Suddenly I recovered a glimpse of a conversation we had on another plane, a higher dimension before this current incarnation.

Communication didn’t take place with words but a higher form of energetically, Soul conversation.

-« I will come find you

-I will wait for you »

Hide and seek

Friday afternoon, Rebekah is landing in 15 minutes. Message from her, my heart skips a beat, is she already there??  Have I missed her walking out the airport’s gates ???

No, I’m still on time, just a message that says she’s flying over Melbourne. She’s so close to land!! As I’m about to get dropped at the airport I look up and see a plane approaching the tarmac for landing. Think to myself. I think I saw your plane just now, you might be flying over my head.

Get dropped on time, the only thing I have to do now is wait for her to walk out the gates.

I am highly excited, I can’t wait to wrap my arms around her. 

She texts and describes in detail how the airport sucks from lack of efficiency in the passport lanes. 

I’ve seen every single passenger of every single plane that landed in the last hour walking out of these gates but her.. 

In an attempt to make her laugh and cope with the inefficient lanes I tease her with a few jokes, such as “did you have too many coffees or is it good ol’Bertha?”. Bertha is the name of her PMS…. Response:

You’re brave.. 

Throat tightens, have I awakened the beast?..

I focus on the gate, she’s walking out any moment now.

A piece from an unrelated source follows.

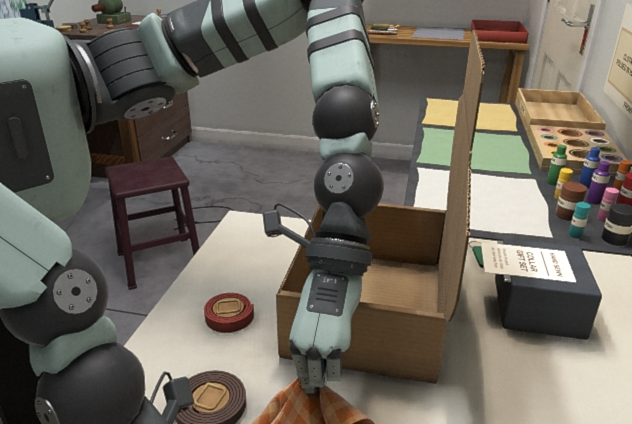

But wait a second, there is another gate which other people come out of.

If I stop looking for a split second she’s gonna walk out, and if I’m staring at the wrong door I’m gonna miss her! What should I do?

No time to think, phone beeps again “where are you?”

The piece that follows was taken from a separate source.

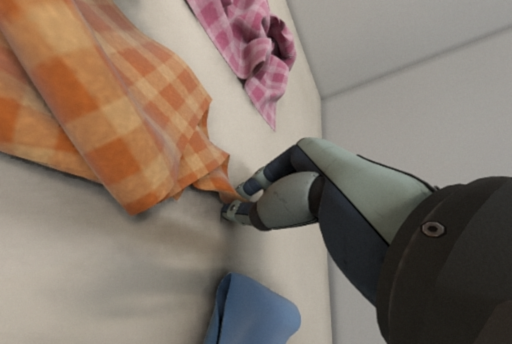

No way, she hasn’t walked out yet, I scanned every single person walking before my eyes. 

A dramatic scene is about to unfold here.. 

“I’m out, where are you?”

Mission failed, how could I have not noticed her walking out? She must have flown under the radar..

Phone rings :

– “Where are you?”

– “I’m standing by the gate waiting for you to walk out”.

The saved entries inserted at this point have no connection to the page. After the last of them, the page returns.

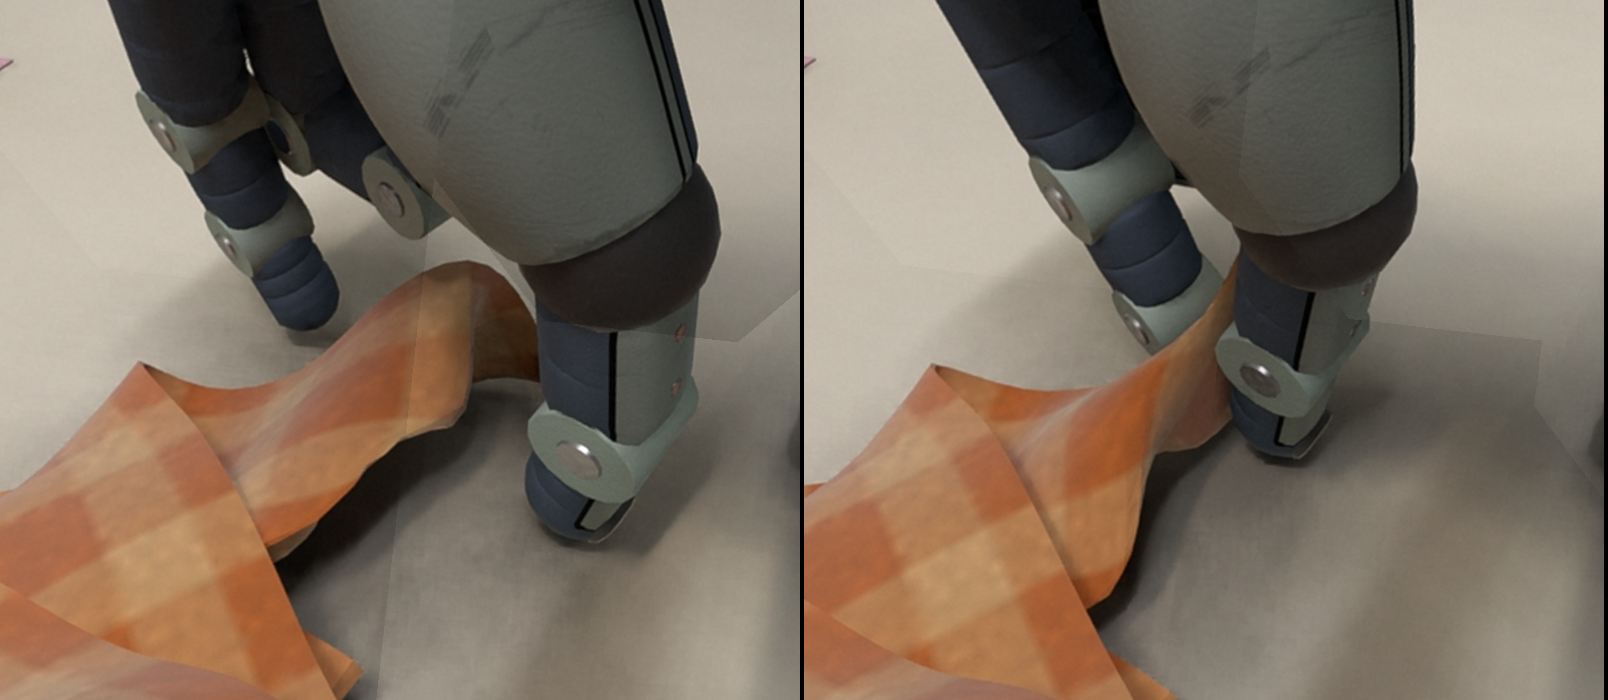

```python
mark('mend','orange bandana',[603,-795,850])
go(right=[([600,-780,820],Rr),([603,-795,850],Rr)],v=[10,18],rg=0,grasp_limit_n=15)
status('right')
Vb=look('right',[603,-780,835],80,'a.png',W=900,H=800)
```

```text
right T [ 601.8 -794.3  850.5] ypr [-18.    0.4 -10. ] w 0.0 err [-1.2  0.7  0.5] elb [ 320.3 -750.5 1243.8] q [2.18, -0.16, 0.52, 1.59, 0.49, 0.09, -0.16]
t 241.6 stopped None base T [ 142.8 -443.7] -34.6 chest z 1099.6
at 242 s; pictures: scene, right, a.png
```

– “I AM out” (describes where she is and it looks like exactly where I am too) 

– “Do you see this person with the welcome sign?”

– “Yes I’m right next to him!”

I managed to identify her (finally) as I walked towards the sign, and then it hit me. She is so tiny that I couldn’t see her before the guy’s sign was hiding her. 

I couldn’t see her walk out the gate because of her tininess. Someone walking beside her must have hidden her in a way that I couldn’t see.

That plus focusing on the joke making was a very efficient way to miss out on her..

So there is a tutorial if you ever wonder ‘how to miss your partner walking out of the airport’, results guaranteed. 

Bex

Yes, it was hilarious that he didn’t see me walk out, perhaps I walked too fast or was camouflage.

This just makes for another fun memory for us. Over the past few months I have learnt to open up to a man like I never have before, this is the power of both of us being vulnerable and totally surrendering to Love. Scary? Fuck yes. 

In a strange dynamic world, I have also had this dual experience happening where I have been grieving a marriage break up;  house move and sale; trying to manage on my own. But more importantly, trying to navigate a sad daughter and a pushing-the-limits son. The son is coming into his own a bit and I see him stretching his creative wings, his independence, and starting to trust himself that he is good and has good ideas. I am teaching him to Love himself and I’m teaching him that adults are people too. We make mistakes, we hurt, we grieve, we get back up. 

The daughter I’m trying to support with Love and fully accepting her journey, she finds it hard to accept the break up, and finds it hard to accept Lucas. This is obviously completely normal and understandable for a child. I sometimes feel as though I’m knocking on a glass door trying to reach her. I can see her, but not hold that little hurt spirit in a healing way. My intention is to continue to heal myself and to share all the Love and learning with her, and show her what it means to Love herself, by loving myself.

Lucas has good insight and we talk through everything, even when it’s confronting and painful, especially then…

And mostly I realise that he is the person I want to talk to the most.